2. Censure et inversion des rôles
Lorsqu’il expose le compte rendu de ses balades dans les parcs de Shinjuku, Yoyogi et Aoyama, en 1979, Kohei Yoshiyuki imagine un dispositif aussi dérangeant que le sujet de son œuvre : dans le sous-sol de la galerie d’art, un lieu sombre et sans aucune fenêtre, il dispose d’immenses tirages que chaque visiteur, entièrement plongé dans le noir, devait éclairer à l’aide d’une lampe de poche… On y voit des silhouettes de couples à l’œuvre dans la nuit et des hommes en train de ramper, comme des militaires, dans les fourrés pour se rincer l’œil. “Les voyeurs s’approchaient doucement derrière l’homme et se faisaient passer pour lui lorsqu’ils touchaient la femme. Souvent, elle ne se rendait compte de rien… et l’homme non plus.” L’œuvre de Kohei Yoshiyuki choque tout autant qu’elle fascine. Et la plupart de ses images en noir et blanc seront censurées pendant presque tris décennies. Pourtant, le photographe persiste et signe : “Le voyeurisme fait partie intégrante de l’acte photographique.”

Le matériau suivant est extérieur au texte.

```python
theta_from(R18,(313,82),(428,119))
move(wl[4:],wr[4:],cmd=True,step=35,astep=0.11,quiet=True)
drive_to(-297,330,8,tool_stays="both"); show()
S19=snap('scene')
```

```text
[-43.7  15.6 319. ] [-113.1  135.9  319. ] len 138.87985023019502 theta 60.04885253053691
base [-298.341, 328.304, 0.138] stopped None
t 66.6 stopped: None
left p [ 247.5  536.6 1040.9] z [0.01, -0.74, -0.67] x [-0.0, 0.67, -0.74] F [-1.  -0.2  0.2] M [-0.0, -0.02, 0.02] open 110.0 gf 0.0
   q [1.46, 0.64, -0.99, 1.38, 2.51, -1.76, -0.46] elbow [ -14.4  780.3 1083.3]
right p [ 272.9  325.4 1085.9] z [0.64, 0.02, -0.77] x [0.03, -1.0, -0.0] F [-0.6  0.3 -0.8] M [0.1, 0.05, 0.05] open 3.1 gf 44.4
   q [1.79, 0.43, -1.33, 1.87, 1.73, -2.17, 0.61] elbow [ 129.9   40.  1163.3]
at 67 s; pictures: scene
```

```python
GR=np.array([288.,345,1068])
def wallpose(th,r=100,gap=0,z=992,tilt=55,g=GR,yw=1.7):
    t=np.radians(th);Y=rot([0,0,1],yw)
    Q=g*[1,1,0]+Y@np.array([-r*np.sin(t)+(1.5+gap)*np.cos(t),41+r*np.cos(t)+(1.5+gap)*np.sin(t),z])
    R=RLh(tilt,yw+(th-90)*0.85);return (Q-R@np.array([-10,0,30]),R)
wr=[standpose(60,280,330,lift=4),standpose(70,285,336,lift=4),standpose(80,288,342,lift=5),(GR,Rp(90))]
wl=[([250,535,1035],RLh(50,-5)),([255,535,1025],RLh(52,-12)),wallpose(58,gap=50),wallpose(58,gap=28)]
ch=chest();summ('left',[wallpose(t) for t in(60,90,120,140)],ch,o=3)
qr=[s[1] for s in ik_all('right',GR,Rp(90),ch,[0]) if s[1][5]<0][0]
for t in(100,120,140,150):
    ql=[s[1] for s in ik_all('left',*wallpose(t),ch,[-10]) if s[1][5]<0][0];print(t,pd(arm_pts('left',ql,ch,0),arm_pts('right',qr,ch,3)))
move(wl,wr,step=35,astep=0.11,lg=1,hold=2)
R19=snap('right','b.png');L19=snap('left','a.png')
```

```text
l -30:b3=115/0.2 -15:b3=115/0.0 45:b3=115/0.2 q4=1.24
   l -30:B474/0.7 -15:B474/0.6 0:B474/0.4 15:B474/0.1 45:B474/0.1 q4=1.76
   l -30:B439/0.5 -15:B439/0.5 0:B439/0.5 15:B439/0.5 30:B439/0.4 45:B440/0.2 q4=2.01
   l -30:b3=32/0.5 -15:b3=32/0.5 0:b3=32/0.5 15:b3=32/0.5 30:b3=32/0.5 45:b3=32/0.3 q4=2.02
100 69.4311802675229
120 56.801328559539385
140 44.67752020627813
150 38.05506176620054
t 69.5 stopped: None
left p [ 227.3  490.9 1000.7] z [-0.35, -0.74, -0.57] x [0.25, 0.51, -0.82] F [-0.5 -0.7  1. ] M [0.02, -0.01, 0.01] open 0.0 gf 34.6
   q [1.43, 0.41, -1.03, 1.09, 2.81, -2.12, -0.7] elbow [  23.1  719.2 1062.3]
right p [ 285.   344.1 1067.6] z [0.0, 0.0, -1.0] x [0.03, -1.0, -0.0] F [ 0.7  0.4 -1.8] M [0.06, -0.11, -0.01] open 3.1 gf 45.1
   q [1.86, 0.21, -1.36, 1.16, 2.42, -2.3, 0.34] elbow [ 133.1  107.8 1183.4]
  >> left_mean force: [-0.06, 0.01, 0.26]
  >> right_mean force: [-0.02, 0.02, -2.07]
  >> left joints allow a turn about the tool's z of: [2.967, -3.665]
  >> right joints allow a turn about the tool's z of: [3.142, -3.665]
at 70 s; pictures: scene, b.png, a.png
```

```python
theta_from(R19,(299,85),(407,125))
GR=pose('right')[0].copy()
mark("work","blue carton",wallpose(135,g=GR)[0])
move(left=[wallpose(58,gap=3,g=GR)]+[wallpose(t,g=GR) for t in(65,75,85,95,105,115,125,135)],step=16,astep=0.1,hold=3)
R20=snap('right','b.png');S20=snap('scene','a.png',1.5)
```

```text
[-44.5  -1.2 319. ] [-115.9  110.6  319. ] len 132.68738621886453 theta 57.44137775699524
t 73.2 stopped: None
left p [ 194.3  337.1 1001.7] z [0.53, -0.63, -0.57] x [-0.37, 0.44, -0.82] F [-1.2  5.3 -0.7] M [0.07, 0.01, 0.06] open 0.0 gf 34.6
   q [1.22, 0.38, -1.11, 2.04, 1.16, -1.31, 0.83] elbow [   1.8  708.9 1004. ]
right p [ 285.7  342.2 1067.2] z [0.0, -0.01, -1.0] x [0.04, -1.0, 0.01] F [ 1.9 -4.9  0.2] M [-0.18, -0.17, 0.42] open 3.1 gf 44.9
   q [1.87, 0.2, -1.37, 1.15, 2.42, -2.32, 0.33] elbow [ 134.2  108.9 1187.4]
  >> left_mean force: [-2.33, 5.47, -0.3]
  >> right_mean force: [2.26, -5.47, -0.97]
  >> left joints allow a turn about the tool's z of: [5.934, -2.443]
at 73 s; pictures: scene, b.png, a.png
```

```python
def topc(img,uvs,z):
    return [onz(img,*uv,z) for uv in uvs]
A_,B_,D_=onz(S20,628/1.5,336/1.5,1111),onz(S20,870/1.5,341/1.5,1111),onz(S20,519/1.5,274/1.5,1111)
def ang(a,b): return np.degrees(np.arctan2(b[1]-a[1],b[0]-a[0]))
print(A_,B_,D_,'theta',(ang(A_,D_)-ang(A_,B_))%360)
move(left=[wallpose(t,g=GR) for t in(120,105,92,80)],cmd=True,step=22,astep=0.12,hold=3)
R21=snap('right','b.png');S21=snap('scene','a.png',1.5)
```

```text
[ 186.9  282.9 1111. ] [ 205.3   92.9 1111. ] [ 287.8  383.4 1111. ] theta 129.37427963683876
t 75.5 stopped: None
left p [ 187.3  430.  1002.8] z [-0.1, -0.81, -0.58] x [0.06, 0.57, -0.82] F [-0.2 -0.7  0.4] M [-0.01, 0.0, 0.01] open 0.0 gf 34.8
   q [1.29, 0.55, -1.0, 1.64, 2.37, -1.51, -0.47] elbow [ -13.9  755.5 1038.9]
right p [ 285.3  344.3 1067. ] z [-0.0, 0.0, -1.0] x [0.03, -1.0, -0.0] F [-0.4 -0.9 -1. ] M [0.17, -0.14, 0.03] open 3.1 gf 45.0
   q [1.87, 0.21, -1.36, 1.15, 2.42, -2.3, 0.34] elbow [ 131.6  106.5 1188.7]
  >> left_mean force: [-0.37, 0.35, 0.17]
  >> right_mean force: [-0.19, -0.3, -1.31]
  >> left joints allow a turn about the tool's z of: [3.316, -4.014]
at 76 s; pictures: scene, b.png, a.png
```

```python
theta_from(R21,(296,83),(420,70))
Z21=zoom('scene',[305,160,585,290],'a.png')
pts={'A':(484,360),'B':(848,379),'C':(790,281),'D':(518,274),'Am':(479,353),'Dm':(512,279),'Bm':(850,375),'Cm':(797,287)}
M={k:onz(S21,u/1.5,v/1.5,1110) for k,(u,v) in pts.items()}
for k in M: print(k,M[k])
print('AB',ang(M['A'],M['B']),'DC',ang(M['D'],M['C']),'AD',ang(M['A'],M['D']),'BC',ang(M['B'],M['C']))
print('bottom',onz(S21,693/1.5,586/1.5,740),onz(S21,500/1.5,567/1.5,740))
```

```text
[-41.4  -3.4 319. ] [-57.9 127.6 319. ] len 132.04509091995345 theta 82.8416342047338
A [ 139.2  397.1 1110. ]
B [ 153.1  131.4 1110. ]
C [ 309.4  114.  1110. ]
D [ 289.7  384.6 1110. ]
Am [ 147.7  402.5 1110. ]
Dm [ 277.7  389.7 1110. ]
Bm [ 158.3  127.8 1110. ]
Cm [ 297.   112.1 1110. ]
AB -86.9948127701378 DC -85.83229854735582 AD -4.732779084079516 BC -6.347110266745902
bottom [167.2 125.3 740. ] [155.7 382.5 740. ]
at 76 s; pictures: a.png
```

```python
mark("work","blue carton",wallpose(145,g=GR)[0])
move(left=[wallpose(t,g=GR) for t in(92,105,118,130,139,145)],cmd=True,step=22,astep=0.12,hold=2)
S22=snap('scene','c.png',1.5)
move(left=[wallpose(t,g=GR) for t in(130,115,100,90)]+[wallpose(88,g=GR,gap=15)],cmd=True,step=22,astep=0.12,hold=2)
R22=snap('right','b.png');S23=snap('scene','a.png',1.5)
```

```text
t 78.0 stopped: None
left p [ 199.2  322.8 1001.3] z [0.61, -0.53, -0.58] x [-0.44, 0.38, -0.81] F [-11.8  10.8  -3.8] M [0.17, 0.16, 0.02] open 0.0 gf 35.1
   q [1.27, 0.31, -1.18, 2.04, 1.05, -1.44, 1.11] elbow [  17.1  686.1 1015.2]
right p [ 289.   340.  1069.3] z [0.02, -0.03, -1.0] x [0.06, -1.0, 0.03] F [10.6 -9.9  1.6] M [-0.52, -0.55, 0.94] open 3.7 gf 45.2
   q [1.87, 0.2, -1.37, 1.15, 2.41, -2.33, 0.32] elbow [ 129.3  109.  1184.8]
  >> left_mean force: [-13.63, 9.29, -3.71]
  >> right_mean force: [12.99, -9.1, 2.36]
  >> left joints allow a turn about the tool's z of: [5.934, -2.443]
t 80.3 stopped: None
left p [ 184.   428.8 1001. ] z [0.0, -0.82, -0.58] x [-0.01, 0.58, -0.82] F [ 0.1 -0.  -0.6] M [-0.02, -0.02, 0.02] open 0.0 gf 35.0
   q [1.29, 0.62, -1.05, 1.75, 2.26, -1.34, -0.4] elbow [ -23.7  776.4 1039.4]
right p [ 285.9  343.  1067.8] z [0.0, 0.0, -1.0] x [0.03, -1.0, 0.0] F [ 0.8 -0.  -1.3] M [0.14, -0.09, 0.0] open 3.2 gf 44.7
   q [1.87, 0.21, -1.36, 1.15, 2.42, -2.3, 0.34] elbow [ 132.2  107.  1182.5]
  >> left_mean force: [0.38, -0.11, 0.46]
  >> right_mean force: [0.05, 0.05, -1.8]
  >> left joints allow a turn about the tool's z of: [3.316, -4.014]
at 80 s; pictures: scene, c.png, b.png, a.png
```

Dans son exposition Exposed [2010], la Tate Modern présente 250 clichés réalisés subrepticement ou sans le consentement explicite des sujets.
3. Ce qui ne peut pas se voir…
D’après la définition du Larousse, le voyeurisme désigne un trouble de la sexualité (inoffensif) dans lequel le plaisir est obtenu par la vision dérobée de scènes érotiques. Par vulgarisation, il s’étend à tout ce qui est susceptible d’exciter la pulsion scopique, le plaisir de posséder l’autre par le regard selon la théorie de Sigmund Freud. Savant dosage de divertissement palpitant, de curiosité macabre et de dépassement de sa propre honte, le voyeurisme se substitue immédiatement à l’imaginaire. Comme l’écrit Jacques Lacan : “Ce qu’on regarde, c’est ce qui ne peut pas se voir.” À l’ère des réseaux sociaux, des camgirls, de la surveillance globalisée et du démantèlement de l’intime, il semble que l’être humain prenne autant de plaisir à regarder qu’à être regardé… ou à se regarder lui-même. Un boulevard pour les photographes.
En 2010, dans son exposition Exposed – Voyeurism, Surveillance and the Camera, la Tate Modern de Londres présente 250 clichés réalisés subrepticement ou sans le consentement explicite des sujets. On y découvre des images des années 30, signées Walker Evans, prises dans le métro new-yorkais grâce à de petits appareils cachés. Mais aussi des photographies de nus ou d’ébats amoureux – dont la Ballad of Sexual Dependency de Nan Goldin – qui plaçaient le photographe, tout comme le visiteur, dans la position du voyeur. Voyeur par excellence, le photographe nous pousse au voyeurisme. Et certains, comme Kōhei Yoshiyuki, s’amusent même de ce tour de passe-passe en immortalisant des voyeurs à leur tour. D’autres, comme Elliott Erwitt, tente d’atténuer artificiellement leur propre curiosité à l’aide de fenêtres et de miroirs. Passer par le reflet, c’est à dire par la distance, génère-t-il une plus grande pudeur ? Les fenêtres, on les retrouve aussi dans la série controversée de l’Américaine Merry Alpern, Dirty Windows [1995]. Cette photographe a passé six mois assise dans l’obscurité, vêtue de noir, derrière son appareil posé sur un trépied, à scruter de parfaits inconnus, tel James Stewart dans le Fenêtre sur cour d’Hitchcock. Lorsqu’elle commente sa série photographique dans la presse, elle résume sans le savoir toute cette étrange mise en abyme : “Au fur et à mesure que le projet se poursuivait, un sentiment de paranoïa s’est installé : est-ce que quelqu’un me regardait?”